S’inspirer de la ville pour bâtir le village
Par imitation des pratiques urbaines, ces communautés rurales, longtemps considérées comme sous-développées, ont commencé à créer et à mutualiser des biens matériels destinés à être utilisés lors des grandes cérémonies sociales. Mariages, dots, funérailles, anniversaires ou autres festivités constituent désormais des occasions où ces équipements sont mis à la disposition des habitants.
Motards, écoles et groupes mutualistes en première ligne
Parmi les exemples cités figurent les groupes de motards, certaines écoles et des mutuelles communautaires telles que Silwamughima. Ces structures ont investi dans l’achat de matériels d’aide événementielle : bancs, tentes, matelas, plateaux, casseroles, voire des ordinateurs. Les bénéficiaires louent ces équipements pour un nombre de jours déterminé, moyennant une contribution financière fixée à l’avance.
Une gestion encadrée et responsable
La gestion de ces biens est confiée à des comités bien structurés, chargés de tracer les entrées, sorties et l’entretien du matériel. Ce mode d’organisation garantit la durabilité des équipements et renforce la transparence au sein des groupes. Dans un contexte où il est difficile pour une personne privée de posséder seule des matériels capables de servir une centaine de personnes, la mutualisation apparaît comme une solution efficace et solidaire.

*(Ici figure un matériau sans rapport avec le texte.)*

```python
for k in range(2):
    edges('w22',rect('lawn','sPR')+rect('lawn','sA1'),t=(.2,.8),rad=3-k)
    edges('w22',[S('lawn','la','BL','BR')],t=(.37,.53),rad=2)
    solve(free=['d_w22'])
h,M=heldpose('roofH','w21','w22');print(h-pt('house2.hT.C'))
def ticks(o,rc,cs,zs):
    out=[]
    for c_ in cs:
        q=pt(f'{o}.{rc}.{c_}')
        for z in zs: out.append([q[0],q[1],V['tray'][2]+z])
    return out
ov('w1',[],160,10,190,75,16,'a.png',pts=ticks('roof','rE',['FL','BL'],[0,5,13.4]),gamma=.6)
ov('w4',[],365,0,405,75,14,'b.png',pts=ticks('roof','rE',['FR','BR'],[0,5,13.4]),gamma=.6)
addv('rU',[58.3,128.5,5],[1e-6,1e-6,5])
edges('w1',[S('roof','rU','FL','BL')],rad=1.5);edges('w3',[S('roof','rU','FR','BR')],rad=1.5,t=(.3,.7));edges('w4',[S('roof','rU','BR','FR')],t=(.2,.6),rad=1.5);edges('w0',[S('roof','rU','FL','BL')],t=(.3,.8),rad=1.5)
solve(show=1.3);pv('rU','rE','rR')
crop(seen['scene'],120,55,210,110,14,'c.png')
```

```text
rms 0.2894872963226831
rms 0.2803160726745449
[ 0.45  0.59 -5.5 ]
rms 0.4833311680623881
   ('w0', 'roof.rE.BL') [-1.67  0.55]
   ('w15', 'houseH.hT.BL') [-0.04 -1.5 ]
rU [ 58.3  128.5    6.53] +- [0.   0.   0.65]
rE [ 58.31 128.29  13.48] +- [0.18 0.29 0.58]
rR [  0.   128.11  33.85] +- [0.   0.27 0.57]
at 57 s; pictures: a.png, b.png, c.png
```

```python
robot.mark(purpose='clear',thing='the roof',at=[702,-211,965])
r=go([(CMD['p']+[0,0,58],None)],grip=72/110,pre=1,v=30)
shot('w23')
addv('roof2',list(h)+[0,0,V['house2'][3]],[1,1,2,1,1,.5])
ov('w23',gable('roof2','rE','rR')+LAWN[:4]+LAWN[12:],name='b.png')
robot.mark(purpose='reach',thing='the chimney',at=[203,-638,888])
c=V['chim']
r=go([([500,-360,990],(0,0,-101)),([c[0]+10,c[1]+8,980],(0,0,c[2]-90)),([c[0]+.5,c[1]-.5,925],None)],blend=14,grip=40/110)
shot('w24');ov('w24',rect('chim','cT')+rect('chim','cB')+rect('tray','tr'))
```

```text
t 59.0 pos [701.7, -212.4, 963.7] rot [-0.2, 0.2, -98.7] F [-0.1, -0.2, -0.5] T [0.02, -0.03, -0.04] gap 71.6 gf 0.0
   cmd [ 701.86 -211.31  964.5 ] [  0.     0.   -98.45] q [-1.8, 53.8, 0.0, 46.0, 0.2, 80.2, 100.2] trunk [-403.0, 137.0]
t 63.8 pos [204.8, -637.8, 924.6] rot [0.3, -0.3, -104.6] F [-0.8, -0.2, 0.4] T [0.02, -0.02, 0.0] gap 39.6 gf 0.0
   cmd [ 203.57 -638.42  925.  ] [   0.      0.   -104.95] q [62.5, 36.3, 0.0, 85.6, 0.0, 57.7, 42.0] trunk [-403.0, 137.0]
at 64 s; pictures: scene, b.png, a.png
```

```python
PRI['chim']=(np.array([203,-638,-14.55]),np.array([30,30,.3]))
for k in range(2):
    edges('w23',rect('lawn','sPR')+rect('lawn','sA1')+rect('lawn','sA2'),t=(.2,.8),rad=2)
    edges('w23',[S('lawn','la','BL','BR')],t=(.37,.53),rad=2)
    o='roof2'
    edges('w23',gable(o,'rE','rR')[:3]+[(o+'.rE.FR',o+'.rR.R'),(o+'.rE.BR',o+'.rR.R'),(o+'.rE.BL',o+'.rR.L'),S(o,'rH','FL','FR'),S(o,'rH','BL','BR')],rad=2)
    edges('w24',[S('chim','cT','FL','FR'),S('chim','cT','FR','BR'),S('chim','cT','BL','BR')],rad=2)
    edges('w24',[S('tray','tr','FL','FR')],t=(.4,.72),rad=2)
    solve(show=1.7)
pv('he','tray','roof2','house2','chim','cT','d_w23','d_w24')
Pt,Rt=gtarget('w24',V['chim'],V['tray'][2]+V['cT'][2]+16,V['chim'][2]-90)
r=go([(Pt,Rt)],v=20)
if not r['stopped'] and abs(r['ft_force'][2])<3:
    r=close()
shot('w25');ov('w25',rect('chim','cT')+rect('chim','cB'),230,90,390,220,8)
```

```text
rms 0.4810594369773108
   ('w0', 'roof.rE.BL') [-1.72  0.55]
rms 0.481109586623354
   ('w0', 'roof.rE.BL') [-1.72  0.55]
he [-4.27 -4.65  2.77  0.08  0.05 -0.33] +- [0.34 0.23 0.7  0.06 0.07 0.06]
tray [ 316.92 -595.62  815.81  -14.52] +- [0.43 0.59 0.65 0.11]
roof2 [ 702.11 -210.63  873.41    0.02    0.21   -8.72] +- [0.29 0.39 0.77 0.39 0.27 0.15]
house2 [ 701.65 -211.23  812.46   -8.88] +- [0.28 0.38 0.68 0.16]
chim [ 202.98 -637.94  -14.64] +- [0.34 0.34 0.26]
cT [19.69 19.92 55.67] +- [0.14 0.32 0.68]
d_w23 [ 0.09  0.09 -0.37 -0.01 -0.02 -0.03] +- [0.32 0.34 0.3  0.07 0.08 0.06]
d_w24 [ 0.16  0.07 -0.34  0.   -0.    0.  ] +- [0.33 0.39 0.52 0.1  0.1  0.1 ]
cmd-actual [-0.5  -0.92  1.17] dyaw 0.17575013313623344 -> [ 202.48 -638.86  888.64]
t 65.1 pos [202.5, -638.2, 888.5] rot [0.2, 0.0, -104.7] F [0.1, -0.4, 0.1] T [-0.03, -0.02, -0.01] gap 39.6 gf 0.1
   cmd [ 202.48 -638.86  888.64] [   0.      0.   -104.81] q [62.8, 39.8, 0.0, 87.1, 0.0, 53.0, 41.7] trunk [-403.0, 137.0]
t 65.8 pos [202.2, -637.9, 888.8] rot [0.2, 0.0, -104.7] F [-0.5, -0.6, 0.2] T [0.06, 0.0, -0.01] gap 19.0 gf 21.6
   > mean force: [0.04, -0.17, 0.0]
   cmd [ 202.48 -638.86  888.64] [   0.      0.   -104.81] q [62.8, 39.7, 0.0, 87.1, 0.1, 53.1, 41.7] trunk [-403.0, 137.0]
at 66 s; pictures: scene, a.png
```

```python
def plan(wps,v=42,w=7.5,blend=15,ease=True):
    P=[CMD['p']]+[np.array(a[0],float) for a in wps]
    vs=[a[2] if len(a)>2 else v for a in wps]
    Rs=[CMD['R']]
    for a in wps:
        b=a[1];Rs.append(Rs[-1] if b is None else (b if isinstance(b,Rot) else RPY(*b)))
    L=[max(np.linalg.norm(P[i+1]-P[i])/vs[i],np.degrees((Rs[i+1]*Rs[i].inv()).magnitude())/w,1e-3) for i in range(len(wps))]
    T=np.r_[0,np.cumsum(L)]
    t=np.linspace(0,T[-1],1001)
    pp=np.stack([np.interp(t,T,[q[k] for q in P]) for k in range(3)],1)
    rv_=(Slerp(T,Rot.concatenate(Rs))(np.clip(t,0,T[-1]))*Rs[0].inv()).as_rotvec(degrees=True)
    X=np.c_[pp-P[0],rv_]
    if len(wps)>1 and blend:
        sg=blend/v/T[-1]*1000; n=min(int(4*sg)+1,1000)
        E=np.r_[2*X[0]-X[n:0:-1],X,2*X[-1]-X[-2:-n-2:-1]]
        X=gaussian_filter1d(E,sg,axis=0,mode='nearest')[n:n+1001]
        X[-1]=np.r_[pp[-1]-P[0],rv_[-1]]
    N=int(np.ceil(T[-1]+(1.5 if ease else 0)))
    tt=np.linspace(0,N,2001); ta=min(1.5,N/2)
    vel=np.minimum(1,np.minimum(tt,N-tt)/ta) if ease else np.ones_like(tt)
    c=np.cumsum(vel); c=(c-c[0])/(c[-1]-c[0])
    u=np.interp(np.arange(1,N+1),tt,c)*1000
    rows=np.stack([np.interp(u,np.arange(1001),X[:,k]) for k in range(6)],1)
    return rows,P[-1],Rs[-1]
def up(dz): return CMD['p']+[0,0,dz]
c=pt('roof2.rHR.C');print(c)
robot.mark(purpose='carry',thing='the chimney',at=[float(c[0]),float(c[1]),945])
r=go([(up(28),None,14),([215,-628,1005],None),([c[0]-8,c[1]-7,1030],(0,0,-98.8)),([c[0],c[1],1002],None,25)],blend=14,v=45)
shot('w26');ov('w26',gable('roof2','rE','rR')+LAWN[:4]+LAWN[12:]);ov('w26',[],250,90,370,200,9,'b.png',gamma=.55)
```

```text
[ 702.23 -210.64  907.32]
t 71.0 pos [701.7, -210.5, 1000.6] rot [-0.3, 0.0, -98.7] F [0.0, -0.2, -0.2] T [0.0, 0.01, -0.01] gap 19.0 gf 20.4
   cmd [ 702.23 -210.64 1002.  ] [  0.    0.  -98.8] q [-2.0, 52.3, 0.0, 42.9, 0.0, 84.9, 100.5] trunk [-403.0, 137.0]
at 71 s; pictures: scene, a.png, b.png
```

L’exemple d’un sage initiateur
Interrogé par notre rédaction, un initiateur de cette dynamique explique avoir commencé par fabriquer 25 bancs destinés aux cérémonies organisées dans sa famille. « Lorsqu’il y a une fête, les membres de la famille ou du village viennent récupérer les bancs », confie-t-il. En contrepartie, le propriétaire perçoit une somme modique d’amortissement par jour d’utilisation. Un système qui s’étend aujourd’hui à d’autres matériels comme les tentes, les matelas ou les ustensiles de cuisine.
Une solidarité qui fait école
À Mighobwe, ces initiatives de mutuelles communautaires illustrent une nouvelle forme de solidarité rurale, pragmatique et tournée vers l’autonomie. Elles témoignent de la capacité des communautés locales du territoire de Lubero à innover, à s’organiser et à poser les bases d’un développement endogène fondé sur l’entraide et la responsabilité collective.